Needless to say this goes double for Bumbershoot, that roiling mire of crowds, bands, and late-summer sweat. Fortunately for me, the past several years of the megafestival have included a continuous festival of short films, projected in the air-conditioned comfort of a dark room.
I haven't had a chance to preview all the films at this year's festival, but the ones I have seen indicate that curator Warren Etheridge has put together a program every bit as impressive as the panoply of performance surrounding it. The shorts will have stiff competition; it's not likely that too many people will make the effort to see some 10-minute movie in between leaving midway through Kiki & Herb so they can catch the end of Cat Power before dashing across Seattle Center in time to see Spalding Gray take his first sip of water or whatever. But at the risk of assaulting you with even more recommendations, here are a few films that the truly intrepid might find worthy of the extra shoe leather.
...(Dot Dot Dot): A blithely surreal and happily sad comedy that tracks a budding relationship between two strangers who meet in a laundromat. Somewhere between romance and obsession lies the heart of this bizarre little movie, which gets started when the girl, Viv, surreptitiously turns inside out all the drying laundry of the boy, Seth. It achieves glory when Viv pretends to go to Europe and starts sending Seth letters on cassette describing her trip. She's a weirdo and he's a travel agent, and they're each too cool to let the other know how much they've been on one another's minds. The direction (by Anthony Ng) is crisp, concise, and endlessly inventive, and the actors are perfectly suited to the job, not to mention easy on the eyes. (Sun Sept 2 at 7:30 pm.)

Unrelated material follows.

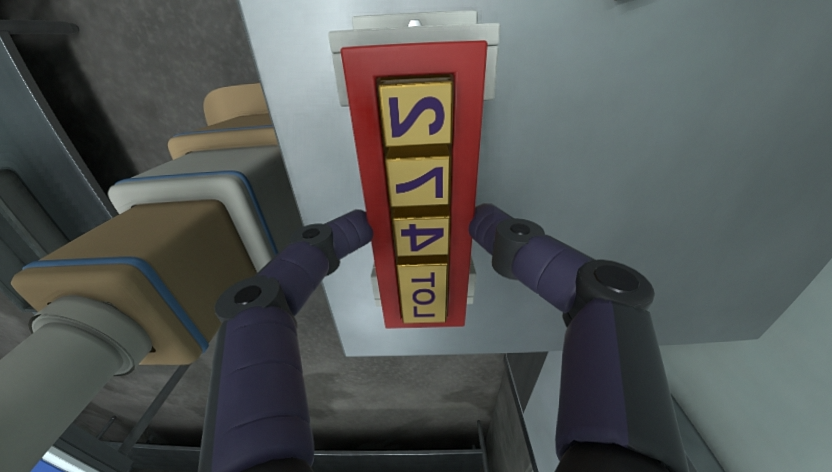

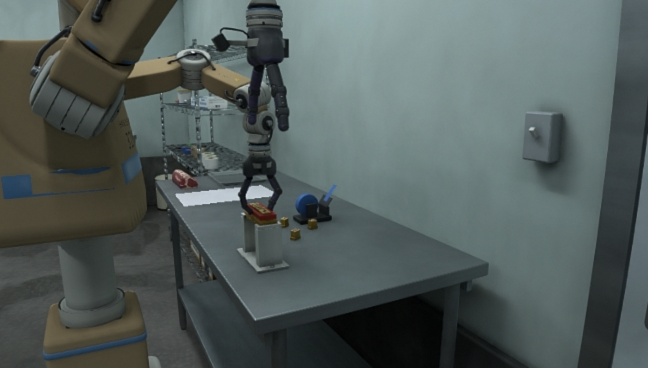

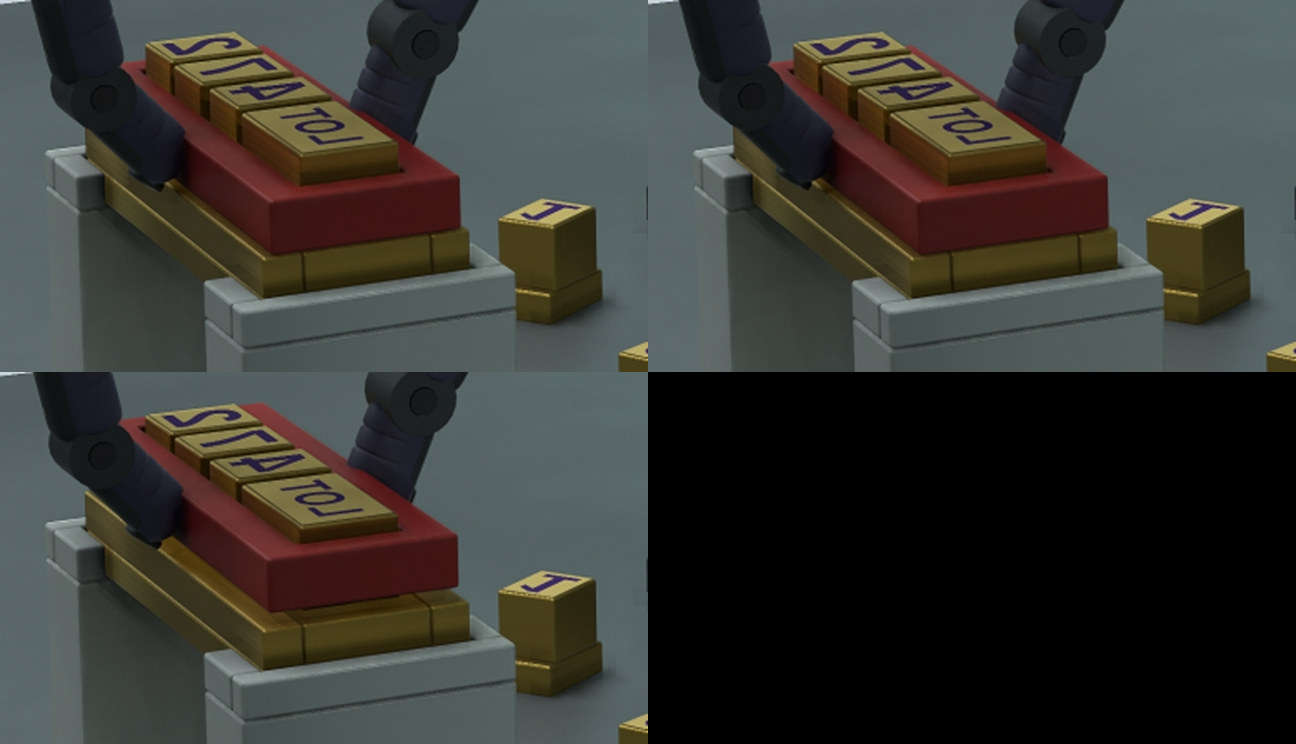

Delusions in Modern Primitivism: One thing I truly love is when I can't tell whether or not a documentary is real. This one had me going the entire time (until I saw the heading "Stunts" in the credits). Delusions depicts a day in the life of a young neo-tribalist --which is to say, a dude with a bunch of tattoos and a line of pop philosophy a mile long--who has discovered a new body-modification boundary to push now that piercing no longer rings true to him: scarification... by gunshot. Most of the film consists of him talking to the camera about life in the modern age, and his rap is hilariously deadpan. By the time he gets to his buddy's warehouse, where the "procedure" will take place, the film has entered a zone of blurry greatness, in which you're mesmerized by a perfect performance and a thoroughly implausible situation to wonder if this can really be happening. (Sat Sept 1 at 5:00 pm.)
A Bullet in the Brain: For reasons artistic and economic, short films often like to skimp on words, but this exquisite little fever dream is all about language. Based on a short story by Tobias Wolff and starring the wonderful, underappreciated actor Tom Noonan, Bullet tells the story of a writing teacher who has become so entrenched in a life of letters that he has begun resenting his students for needing instructions. The first half of the movie shows him pillorying a class in a fashion that most professors only dream of. Then he goes to the bank, and by way of a linguistic encounter with a bank robber, gets shot in the head. As the bullet moves through his brain (moving 900 ft./second, "a glacial pace compared to the synaptic lightning surrounding it") it comes under the "mediation of brain time," and we see the teacher's final thought, a memory as self-critical and revelatory as the thick beard on Noonan's neck. A great little film. (Sat Sept 1 at 8:00 pm.)